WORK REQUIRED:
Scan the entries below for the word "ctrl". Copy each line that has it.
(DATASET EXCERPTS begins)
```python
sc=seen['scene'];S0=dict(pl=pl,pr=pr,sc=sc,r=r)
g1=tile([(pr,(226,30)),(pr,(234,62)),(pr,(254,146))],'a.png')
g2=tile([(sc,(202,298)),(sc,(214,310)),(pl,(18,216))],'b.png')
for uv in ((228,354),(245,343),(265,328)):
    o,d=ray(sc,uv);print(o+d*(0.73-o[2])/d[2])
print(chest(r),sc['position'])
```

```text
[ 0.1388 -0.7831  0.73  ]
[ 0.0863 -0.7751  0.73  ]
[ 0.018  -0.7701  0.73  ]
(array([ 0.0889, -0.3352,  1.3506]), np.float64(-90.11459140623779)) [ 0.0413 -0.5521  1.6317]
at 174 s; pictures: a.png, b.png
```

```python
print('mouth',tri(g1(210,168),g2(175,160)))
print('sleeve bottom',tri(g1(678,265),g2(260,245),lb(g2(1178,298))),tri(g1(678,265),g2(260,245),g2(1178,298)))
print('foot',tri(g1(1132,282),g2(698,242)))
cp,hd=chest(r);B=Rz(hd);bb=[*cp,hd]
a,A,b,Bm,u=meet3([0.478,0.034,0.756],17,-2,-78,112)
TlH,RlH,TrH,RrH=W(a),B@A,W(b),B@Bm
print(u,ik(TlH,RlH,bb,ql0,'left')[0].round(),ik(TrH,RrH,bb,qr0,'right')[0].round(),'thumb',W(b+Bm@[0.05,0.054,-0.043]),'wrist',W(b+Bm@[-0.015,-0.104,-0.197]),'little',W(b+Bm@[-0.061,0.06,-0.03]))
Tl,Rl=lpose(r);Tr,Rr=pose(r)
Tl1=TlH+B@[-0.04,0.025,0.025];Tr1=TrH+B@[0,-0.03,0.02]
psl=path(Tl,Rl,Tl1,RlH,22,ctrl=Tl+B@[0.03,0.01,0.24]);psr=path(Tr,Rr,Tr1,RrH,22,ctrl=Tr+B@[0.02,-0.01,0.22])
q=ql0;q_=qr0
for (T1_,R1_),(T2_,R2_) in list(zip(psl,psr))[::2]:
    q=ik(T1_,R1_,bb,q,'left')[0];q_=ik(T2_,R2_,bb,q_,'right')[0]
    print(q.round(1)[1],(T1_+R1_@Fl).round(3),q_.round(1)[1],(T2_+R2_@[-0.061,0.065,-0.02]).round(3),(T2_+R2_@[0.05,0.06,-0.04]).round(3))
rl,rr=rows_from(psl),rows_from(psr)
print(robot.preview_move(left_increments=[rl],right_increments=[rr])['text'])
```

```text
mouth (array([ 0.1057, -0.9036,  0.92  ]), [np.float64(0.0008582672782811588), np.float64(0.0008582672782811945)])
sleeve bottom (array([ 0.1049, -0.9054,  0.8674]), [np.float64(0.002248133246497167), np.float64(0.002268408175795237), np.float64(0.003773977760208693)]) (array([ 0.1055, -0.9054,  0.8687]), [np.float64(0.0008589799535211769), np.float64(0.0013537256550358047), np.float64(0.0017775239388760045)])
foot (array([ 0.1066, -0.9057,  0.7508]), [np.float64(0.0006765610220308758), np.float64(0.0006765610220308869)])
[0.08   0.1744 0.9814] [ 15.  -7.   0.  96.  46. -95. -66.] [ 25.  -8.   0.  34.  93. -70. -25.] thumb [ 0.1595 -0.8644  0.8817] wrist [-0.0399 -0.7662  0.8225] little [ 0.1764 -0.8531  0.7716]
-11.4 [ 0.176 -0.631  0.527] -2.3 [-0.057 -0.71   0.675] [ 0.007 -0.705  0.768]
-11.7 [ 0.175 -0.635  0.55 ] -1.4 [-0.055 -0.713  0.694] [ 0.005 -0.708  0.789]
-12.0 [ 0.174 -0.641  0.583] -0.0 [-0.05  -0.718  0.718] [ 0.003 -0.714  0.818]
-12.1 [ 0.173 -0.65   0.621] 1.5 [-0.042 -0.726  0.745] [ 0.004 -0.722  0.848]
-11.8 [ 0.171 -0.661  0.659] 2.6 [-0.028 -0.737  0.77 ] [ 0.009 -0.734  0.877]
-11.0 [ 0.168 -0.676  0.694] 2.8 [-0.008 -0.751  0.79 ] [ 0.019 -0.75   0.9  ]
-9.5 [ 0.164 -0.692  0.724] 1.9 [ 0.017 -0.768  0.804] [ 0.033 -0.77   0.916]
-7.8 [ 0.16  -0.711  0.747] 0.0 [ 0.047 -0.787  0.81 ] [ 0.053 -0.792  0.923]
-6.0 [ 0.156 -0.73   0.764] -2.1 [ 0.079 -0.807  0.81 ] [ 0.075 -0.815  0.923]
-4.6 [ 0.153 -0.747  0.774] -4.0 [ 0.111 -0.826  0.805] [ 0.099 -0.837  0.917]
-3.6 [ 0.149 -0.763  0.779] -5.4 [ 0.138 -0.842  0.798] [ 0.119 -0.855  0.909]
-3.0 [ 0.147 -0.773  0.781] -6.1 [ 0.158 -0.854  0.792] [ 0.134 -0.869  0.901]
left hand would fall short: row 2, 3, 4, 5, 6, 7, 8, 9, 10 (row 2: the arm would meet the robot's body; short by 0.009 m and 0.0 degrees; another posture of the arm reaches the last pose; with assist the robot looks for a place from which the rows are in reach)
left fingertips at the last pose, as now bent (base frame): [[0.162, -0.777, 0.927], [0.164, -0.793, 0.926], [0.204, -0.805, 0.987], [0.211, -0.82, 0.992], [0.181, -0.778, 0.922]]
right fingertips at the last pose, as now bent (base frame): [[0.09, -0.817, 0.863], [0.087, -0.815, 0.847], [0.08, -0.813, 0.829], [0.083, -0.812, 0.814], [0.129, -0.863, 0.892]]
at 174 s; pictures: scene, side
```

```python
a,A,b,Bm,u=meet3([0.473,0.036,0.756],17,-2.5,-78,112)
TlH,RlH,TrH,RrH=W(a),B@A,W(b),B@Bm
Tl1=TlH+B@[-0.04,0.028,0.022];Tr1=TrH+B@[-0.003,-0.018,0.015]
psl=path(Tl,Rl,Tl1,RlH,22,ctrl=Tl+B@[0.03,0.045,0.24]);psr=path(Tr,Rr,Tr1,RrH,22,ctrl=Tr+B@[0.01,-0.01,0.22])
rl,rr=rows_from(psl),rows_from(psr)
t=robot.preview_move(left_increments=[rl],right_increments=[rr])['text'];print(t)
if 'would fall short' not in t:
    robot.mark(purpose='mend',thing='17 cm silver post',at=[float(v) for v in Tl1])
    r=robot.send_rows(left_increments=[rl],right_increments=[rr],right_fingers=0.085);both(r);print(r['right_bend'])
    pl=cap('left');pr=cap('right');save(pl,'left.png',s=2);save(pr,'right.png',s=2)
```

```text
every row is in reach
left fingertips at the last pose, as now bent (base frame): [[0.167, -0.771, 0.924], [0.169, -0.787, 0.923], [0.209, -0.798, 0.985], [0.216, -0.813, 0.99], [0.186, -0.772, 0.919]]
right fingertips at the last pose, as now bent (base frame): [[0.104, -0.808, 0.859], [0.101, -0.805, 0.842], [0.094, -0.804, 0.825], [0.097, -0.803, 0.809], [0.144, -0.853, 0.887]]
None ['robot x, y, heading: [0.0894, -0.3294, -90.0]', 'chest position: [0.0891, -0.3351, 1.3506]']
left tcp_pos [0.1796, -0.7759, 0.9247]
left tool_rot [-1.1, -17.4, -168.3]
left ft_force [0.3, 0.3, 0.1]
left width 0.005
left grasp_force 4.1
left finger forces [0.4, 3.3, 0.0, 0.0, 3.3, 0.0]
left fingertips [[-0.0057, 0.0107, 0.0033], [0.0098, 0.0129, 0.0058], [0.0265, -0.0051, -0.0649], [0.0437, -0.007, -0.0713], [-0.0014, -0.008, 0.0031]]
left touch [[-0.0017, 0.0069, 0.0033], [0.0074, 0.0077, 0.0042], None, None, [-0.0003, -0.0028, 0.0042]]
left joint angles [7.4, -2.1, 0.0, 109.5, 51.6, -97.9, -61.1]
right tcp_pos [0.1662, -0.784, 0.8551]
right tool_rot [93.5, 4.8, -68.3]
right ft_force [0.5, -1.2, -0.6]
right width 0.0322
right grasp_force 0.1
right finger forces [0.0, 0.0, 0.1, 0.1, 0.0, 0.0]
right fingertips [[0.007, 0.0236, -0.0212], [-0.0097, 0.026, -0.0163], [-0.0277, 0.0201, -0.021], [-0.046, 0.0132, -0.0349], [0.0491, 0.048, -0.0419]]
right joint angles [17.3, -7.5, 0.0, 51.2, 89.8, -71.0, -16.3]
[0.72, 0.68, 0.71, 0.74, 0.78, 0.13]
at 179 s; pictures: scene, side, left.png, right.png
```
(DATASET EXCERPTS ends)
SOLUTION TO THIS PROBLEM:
psl=path(Tl,Rl,Tl1,RlH,22,ctrl=Tl+B@[0.03,0.01,0.24]);psr=path(Tr,Rr,Tr1,RrH,22,ctrl=Tr+B@[0.02,-0.01,0.22])
psl=path(Tl,Rl,Tl1,RlH,22,ctrl=Tl+B@[0.03,0.045,0.24]);psr=path(Tr,Rr,Tr1,RrH,22,ctrl=Tr+B@[0.01,-0.01,0.22])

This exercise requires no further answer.